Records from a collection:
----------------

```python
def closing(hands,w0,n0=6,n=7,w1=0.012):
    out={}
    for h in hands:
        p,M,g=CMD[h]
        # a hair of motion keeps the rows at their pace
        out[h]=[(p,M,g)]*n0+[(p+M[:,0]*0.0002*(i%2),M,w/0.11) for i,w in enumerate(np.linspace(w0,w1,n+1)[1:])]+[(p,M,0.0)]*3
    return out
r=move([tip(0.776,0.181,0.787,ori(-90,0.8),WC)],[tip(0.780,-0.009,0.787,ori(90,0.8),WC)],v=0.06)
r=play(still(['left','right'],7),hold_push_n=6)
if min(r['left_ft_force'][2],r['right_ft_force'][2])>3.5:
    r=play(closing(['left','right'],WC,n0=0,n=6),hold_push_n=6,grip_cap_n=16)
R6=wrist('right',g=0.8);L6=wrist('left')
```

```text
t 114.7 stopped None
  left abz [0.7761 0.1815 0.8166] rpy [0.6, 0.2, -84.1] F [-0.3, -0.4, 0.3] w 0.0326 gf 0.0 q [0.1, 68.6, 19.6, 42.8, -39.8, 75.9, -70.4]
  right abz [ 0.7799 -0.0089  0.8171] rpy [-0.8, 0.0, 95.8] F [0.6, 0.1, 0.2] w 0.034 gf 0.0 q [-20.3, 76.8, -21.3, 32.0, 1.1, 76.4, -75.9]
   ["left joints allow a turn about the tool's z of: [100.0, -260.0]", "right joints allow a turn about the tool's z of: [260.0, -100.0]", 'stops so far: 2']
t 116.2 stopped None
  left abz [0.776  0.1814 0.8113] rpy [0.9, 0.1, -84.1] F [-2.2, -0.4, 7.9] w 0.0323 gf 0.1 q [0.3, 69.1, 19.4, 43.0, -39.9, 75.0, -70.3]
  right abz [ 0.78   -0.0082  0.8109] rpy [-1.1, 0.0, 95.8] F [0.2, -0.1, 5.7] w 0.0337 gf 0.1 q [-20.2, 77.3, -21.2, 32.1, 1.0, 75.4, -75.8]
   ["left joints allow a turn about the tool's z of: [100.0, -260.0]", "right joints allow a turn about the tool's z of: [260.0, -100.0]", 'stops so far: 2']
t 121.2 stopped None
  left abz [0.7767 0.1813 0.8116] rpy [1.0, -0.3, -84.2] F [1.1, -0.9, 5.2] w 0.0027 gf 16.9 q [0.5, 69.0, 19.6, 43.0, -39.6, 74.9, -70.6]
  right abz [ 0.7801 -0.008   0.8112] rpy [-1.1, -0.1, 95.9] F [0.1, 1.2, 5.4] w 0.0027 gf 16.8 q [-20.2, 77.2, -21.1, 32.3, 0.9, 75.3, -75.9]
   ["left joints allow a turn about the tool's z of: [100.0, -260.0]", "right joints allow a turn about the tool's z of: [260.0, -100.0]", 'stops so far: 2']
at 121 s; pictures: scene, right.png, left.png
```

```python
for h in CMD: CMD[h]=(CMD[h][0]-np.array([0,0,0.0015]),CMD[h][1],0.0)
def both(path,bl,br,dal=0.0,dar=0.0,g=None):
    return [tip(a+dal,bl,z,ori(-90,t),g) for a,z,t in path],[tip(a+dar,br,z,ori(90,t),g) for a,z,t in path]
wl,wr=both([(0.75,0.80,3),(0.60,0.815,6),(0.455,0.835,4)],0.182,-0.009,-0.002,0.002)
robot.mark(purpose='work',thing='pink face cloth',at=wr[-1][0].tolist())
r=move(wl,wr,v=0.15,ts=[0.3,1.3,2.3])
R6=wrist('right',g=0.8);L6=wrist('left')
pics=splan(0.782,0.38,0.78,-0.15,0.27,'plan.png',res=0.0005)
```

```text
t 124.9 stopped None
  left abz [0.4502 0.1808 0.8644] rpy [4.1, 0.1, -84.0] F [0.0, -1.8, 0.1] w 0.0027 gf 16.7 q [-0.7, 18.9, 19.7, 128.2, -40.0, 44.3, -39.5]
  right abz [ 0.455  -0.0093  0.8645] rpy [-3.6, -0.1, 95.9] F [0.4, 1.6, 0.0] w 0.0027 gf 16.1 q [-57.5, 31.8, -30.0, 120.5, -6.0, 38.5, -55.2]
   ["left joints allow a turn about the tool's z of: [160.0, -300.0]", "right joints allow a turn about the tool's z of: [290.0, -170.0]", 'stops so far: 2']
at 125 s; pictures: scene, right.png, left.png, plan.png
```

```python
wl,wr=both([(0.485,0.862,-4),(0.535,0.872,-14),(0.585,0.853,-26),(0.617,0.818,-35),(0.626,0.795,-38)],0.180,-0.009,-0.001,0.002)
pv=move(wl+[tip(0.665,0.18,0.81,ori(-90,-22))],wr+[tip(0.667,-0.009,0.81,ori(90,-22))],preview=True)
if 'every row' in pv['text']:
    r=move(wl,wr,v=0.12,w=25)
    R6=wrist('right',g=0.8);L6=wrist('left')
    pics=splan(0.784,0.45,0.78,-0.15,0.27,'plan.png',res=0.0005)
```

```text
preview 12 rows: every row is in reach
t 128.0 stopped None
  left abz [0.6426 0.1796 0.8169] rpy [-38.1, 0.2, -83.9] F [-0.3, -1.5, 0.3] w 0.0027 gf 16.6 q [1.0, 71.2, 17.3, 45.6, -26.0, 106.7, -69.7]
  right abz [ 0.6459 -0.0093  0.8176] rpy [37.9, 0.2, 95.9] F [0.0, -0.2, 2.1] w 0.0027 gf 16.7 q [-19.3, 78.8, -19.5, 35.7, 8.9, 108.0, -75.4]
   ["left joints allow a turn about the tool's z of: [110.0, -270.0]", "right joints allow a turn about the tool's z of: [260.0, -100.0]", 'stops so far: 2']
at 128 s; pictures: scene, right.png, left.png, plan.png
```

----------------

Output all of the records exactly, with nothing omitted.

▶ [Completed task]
```python
def closing(hands,w0,n0=6,n=7,w1=0.012):
    out={}
    for h in hands:
        p,M,g=CMD[h]
        # a hair of motion keeps the rows at their pace
        out[h]=[(p,M,g)]*n0+[(p+M[:,0]*0.0002*(i%2),M,w/0.11) for i,w in enumerate(np.linspace(w0,w1,n+1)[1:])]+[(p,M,0.0)]*3
    return out
r=move([tip(0.776,0.181,0.787,ori(-90,0.8),WC)],[tip(0.780,-0.009,0.787,ori(90,0.8),WC)],v=0.06)
r=play(still(['left','right'],7),hold_push_n=6)
if min(r['left_ft_force'][2],r['right_ft_force'][2])>3.5:
    r=play(closing(['left','right'],WC,n0=0,n=6),hold_push_n=6,grip_cap_n=16)
R6=wrist('right',g=0.8);L6=wrist('left')
```

```text
t 114.7 stopped None
  left abz [0.7761 0.1815 0.8166] rpy [0.6, 0.2, -84.1] F [-0.3, -0.4, 0.3] w 0.0326 gf 0.0 q [0.1, 68.6, 19.6, 42.8, -39.8, 75.9, -70.4]
  right abz [ 0.7799 -0.0089  0.8171] rpy [-0.8, 0.0, 95.8] F [0.6, 0.1, 0.2] w 0.034 gf 0.0 q [-20.3, 76.8, -21.3, 32.0, 1.1, 76.4, -75.9]
   ["left joints allow a turn about the tool's z of: [100.0, -260.0]", "right joints allow a turn about the tool's z of: [260.0, -100.0]", 'stops so far: 2']
t 116.2 stopped None
  left abz [0.776  0.1814 0.8113] rpy [0.9, 0.1, -84.1] F [-2.2, -0.4, 7.9] w 0.0323 gf 0.1 q [0.3, 69.1, 19.4, 43.0, -39.9, 75.0, -70.3]
  right abz [ 0.78   -0.0082  0.8109] rpy [-1.1, 0.0, 95.8] F [0.2, -0.1, 5.7] w 0.0337 gf 0.1 q [-20.2, 77.3, -21.2, 32.1, 1.0, 75.4, -75.8]
   ["left joints allow a turn about the tool's z of: [100.0, -260.0]", "right joints allow a turn about the tool's z of: [260.0, -100.0]", 'stops so far: 2']
t 121.2 stopped None
  left abz [0.7767 0.1813 0.8116] rpy [1.0, -0.3, -84.2] F [1.1, -0.9, 5.2] w 0.0027 gf 16.9 q [0.5, 69.0, 19.6, 43.0, -39.6, 74.9, -70.6]
  right abz [ 0.7801 -0.008   0.8112] rpy [-1.1, -0.1, 95.9] F [0.1, 1.2, 5.4] w 0.0027 gf 16.8 q [-20.2, 77.2, -21.1, 32.3, 0.9, 75.3, -75.9]
   ["left joints allow a turn about the tool's z of: [100.0, -260.0]", "right joints allow a turn about the tool's z of: [260.0, -100.0]", 'stops so far: 2']
at 121 s; pictures: scene, right.png, left.png
```

```python
for h in CMD: CMD[h]=(CMD[h][0]-np.array([0,0,0.0015]),CMD[h][1],0.0)
def both(path,bl,br,dal=0.0,dar=0.0,g=None):
    return [tip(a+dal,bl,z,ori(-90,t),g) for a,z,t in path],[tip(a+dar,br,z,ori(90,t),g) for a,z,t in path]
wl,wr=both([(0.75,0.80,3),(0.60,0.815,6),(0.455,0.835,4)],0.182,-0.009,-0.002,0.002)
robot.mark(purpose='work',thing='pink face cloth',at=wr[-1][0].tolist())
r=move(wl,wr,v=0.15,ts=[0.3,1.3,2.3])
R6=wrist('right',g=0.8);L6=wrist('left')
pics=splan(0.782,0.38,0.78,-0.15,0.27,'plan.png',res=0.0005)
```

```text
t 124.9 stopped None
  left abz [0.4502 0.1808 0.8644] rpy [4.1, 0.1, -84.0] F [0.0, -1.8, 0.1] w 0.0027 gf 16.7 q [-0.7, 18.9, 19.7, 128.2, -40.0, 44.3, -39.5]
  right abz [ 0.455  -0.0093  0.8645] rpy [-3.6, -0.1, 95.9] F [0.4, 1.6, 0.0] w 0.0027 gf 16.1 q [-57.5, 31.8, -30.0, 120.5, -6.0, 38.5, -55.2]
   ["left joints allow a turn about the tool's z of: [160.0, -300.0]", "right joints allow a turn about the tool's z of: [290.0, -170.0]", 'stops so far: 2']
at 125 s; pictures: scene, right.png, left.png, plan.png
```

```python
wl,wr=both([(0.485,0.862,-4),(0.535,0.872,-14),(0.585,0.853,-26),(0.617,0.818,-35),(0.626,0.795,-38)],0.180,-0.009,-0.001,0.002)
pv=move(wl+[tip(0.665,0.18,0.81,ori(-90,-22))],wr+[tip(0.667,-0.009,0.81,ori(90,-22))],preview=True)
if 'every row' in pv['text']:
    r=move(wl,wr,v=0.12,w=25)
    R6=wrist('right',g=0.8);L6=wrist('left')
    pics=splan(0.784,0.45,0.78,-0.15,0.27,'plan.png',res=0.0005)
```

```text
preview 12 rows: every row is in reach
t 128.0 stopped None
  left abz [0.6426 0.1796 0.8169] rpy [-38.1, 0.2, -83.9] F [-0.3, -1.5, 0.3] w 0.0027 gf 16.6 q [1.0, 71.2, 17.3, 45.6, -26.0, 106.7, -69.7]
  right abz [ 0.6459 -0.0093  0.8176] rpy [37.9, 0.2, 95.9] F [0.0, -0.2, 2.1] w 0.0027 gf 16.7 q [-19.3, 78.8, -19.5, 35.7, 8.9, 108.0, -75.4]
   ["left joints allow a turn about the tool's z of: [110.0, -270.0]", "right joints allow a turn about the tool's z of: [260.0, -100.0]", 'stops so far: 2']
at 128 s; pictures: scene, right.png, left.png, plan.png
```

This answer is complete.